Ожидая, когда Райт подойдет к телефону, я обдумывал Шульманово «А-а-а!». С чего бы вдруг это «А-а-а!»? Кто такой Шульман? И тут мне открылось — вот она та пружина, на которую нажал Гроссбарт. Я прямо-таки слышал, как Гроссбарт, встретив Шульмана в гарнизонном магазине, кегельбане, а может, и в молельне, говорит:
— Рад познакомиться. Ты откуда? Из Бронкса? И я оттуда. Знаешь того-этого? А этого-того? И я их знаю. Ты из отдела комплектования? Ну да?
Слушай, а нас и вправду отправят на восток? А ты не мог бы помочь? Изменить приказ? Схитрить, смухлевать, соврать? Нам, сам понимаешь, надо помогать друг другу. Вот если бы евреи в Германии…
К телефону подошел Боб Райт.
— Как дела, Нат? Не повредил рабочую руку?

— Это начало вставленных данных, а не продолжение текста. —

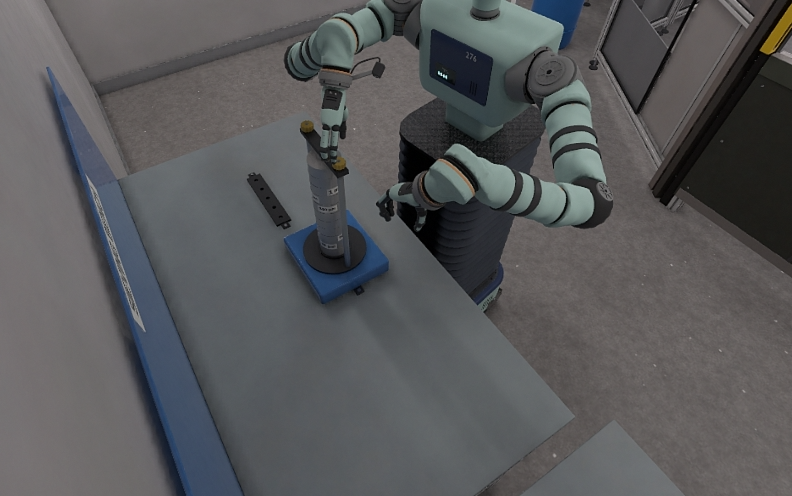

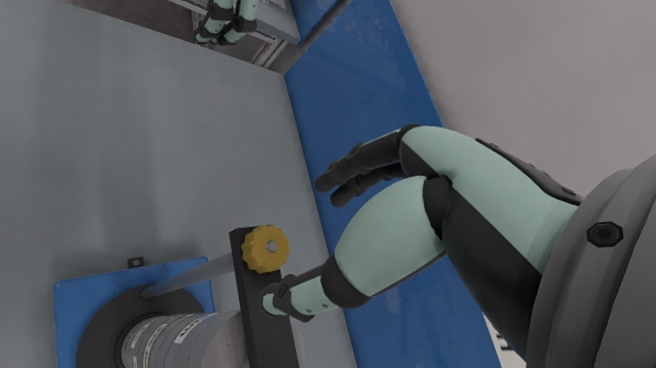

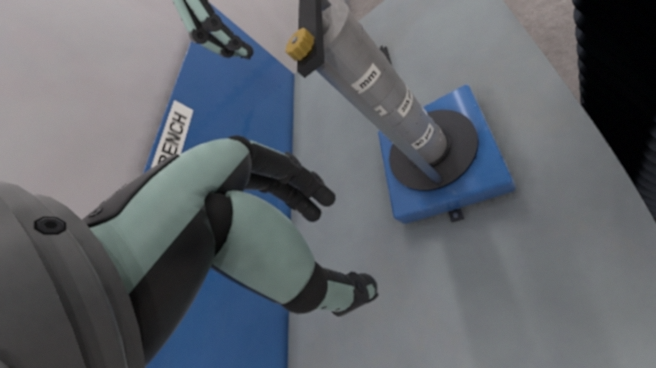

— Да нет. Боб, слушай, не в службу, а в дружбу, сделай одолжение. — Я сознавал, что говорю точь-в-точь как Гроссбарт, и оттого к осуществлению своего плана приступил неожиданно легко.
— Ты не поверишь, Боб, но есть тут один парень, его направляют в Монмут[66], а он туда не хочет. У него в Европе убили брата, и он просто рвется на Тихий океан. Говорит, будет чувствовать себя трусом, если застрянет в Штатах. Слушай, Боб, нельзя ли как-нибудь ему помочь? Направить в Монмут вместо него кого-нибудь другого?

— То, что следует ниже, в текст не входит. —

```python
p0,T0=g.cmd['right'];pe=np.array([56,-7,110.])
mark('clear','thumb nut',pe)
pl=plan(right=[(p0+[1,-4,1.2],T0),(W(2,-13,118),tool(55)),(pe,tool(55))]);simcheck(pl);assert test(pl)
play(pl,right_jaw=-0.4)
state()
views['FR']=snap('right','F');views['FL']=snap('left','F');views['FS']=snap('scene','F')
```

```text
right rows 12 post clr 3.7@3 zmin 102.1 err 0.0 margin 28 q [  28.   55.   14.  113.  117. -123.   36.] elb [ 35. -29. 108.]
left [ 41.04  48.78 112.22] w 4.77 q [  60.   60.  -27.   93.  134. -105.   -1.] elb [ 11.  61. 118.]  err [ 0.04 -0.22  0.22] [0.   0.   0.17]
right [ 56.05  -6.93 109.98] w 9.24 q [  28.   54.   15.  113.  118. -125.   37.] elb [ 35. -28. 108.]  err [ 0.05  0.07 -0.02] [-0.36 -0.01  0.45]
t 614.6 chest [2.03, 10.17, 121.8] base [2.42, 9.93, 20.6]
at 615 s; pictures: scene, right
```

— Кого? — Райт насторожился.
— Кого угодно. Да хоть первого же по алфавиту. Мне все равно. Но этот парень просит: нельзя ли что-то сделать.
— Как его зовут?
— Гроссбарт, Шелдон.
Райт промолчал.
— Ну да, — сказал я. — Парнишка — еврей, вот я и решил ему помочь. Ну, ты понимаешь.

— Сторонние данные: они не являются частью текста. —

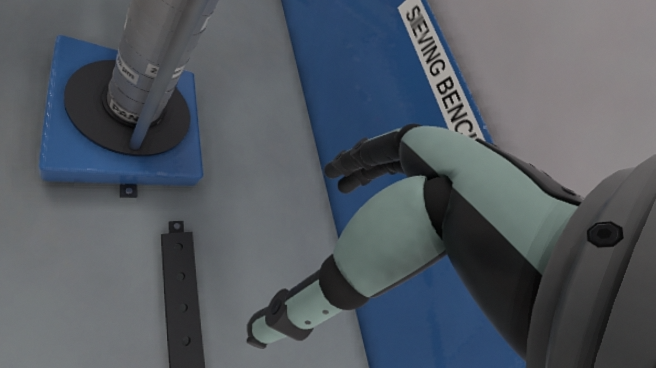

— Наверное, я смогу ему помочь, — сказал наконец Райт. — Майор уже которую неделю не кажет к нам носа. Временно прикомандирован к площадке для гольфа. Попытаюсь, Нат, но больше ничего обещать не могу.
— Буду очень тебе благодарен, Боб. До воскресенья, — и — весь в поту — повесил трубку.
На следующий день вышел исправленный приказ. Гальперн, Гарди, Глиницки, Громке, Гроссбарт, Гуцва, Филиповиц, Фишбейн, Фьюзелли… А рядового Харли Алтона — везет же людям! — направили в форт в Монмуте (штат Нью-Джерси), куда, Бог весть почему, затребовался рядовой, прошедший пехотную подготовку.
После ужина я вернулся в канцелярию — уточнить, кому и когда нести дежурство. Гроссбарт поджидал меня. Он заговорил первым:
— Сукин сын, вот вы кто!
Я сел за стол и под его испепеляющим взглядом принялся вносить изменения в список.
— Что я вам плохого сделал? — разорялся он. — А моя семья? Вас что, убыло бы, если бы я служил неподалеку от отца — кто знает, сколько ему осталось жить?
— Это почему же?
— Сердце, — сказал Гроссбарт. — Мало на его долю бед выпало, так вы добавить решили. Будь проклят тот день, Маркс, когда я с вами познакомился! Шульман мне рассказал, что вы сделали. Вашему антисемитизму нет пределов. Сколько мы от вас здесь натерпелись, а вам все мало. Вы еще по телефону каверзы строите! Хотите меня извести, вот что!
Я сделал несколько пометок в списке и встал — хотел уйти.
— Всего доброго, Гроссбарт.
— Ну нет, вы должны просить у меня прощения. — Гроссбарт встал у меня на дороге.
— Шелдон, напротив это ты должен просить у меня прощения.
Он вызверился на меня:
— У вас?
— У меня, я так думаю, что и у меня. Но прежде всего у Фишбейна и Гальперна.
— Валяйте, передергивайте. Ни у кого я не должен просить прощения. Я сделал для них все, что мог. А теперь — я так считаю — имею право и о себе подумать.
— Мы, Шелдон, должны думать друг о друге. Ты сам так сказал.
— Значит, по-вашему, вы думали обо мне?
— Нет. Обо всех нас.
Я оттолкнул его и пошел к двери. Слышал, как он яростно сопит за моей спиной — с таким звуком вырывается пар из мощного двигателя.
— С тобой ничего не случится, — сказал я уже от двери.
И подумал, что и с Фишбейном, и с Гальперном тоже, даже и на Тихом океане, до тех пор, пока Гроссбарт сумеет употреблять тряпичную натуру одного и одухотворенную отрешенность другого себе на пользу.
Я постоял около канцелярии — слушал, как за дверью плачет Гроссбарт. Видел, как за освещенными окнами казарм парни в майках, сидя на койках, обсуждают, куда их направят: они вот уже два дня кряду только о том и говорили. Пряча тревогу, они начищали ботинки, надраивали бляхи на ремнях, приводили в порядок исподнее, старались, как могли, смириться со своей участью. У меня за спиной глотал рыдания Гроссбарт — смиряясь со своей участью. И тогда, как ни тянуло меня вернуться в караулку, — просить у Гроссбарта прощения за мою нетерпимость, я смирился со своей.